Before committing to a construction loan, ask for the full draw schedule and work through it against your actual project plan. The questions worth asking:

  • How long does the lender typically take to release funds after a draw request?
  • Is there a retainage holdback, and at what percentage?
  • What triggers each draw – a completed inspection, a signed contractor certification, or both?
  • Are draws reimbursement-based (you pay first, then get funded) or advance-based (funds released before the work begins)?
  • What happens if an inspection fails or a draw gets disputed?

Reimbursement-based draws are more common and require more working capital. Advance-based draws are rarer but materially easier on cash flow.
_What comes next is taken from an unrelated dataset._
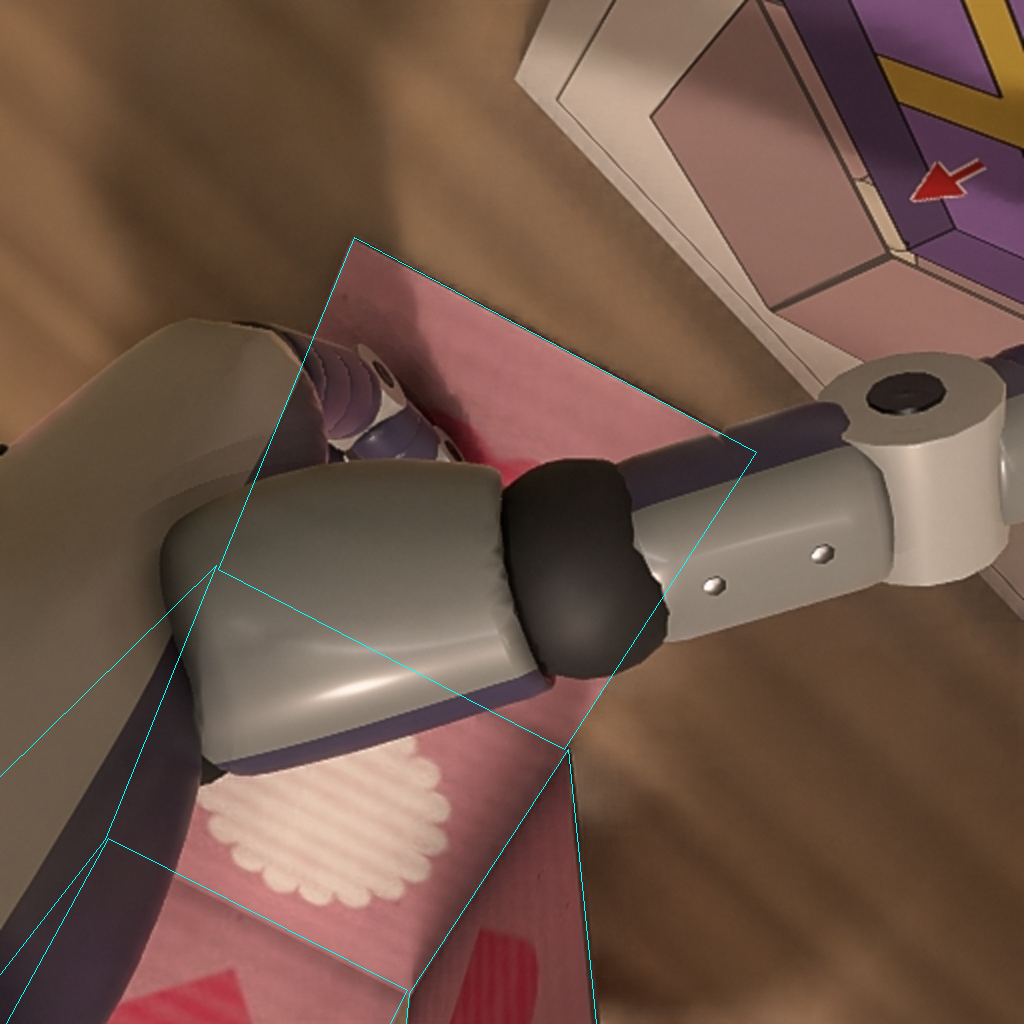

Knowing which structure you are working with before you build your budget is not optional.

The Real Number to Model

The rate matters. A 200 basis point difference on a 12-month construction loan is real money. But a draw schedule that requires you to carry 30 days of contractor costs out of pocket, across five phases, on a project where you have tight reserves, will do far more damage than a higher coupon.

Model both. Know your maximum cash exposure at each phase. Make sure your reserves can cover the gap between work completion and draw funding without straining the project.

A construction loan is not just a line of credit. It is a structured disbursement agreement. The investors who treat it that way finish their projects. The ones who focus only on the rate sometimes do not.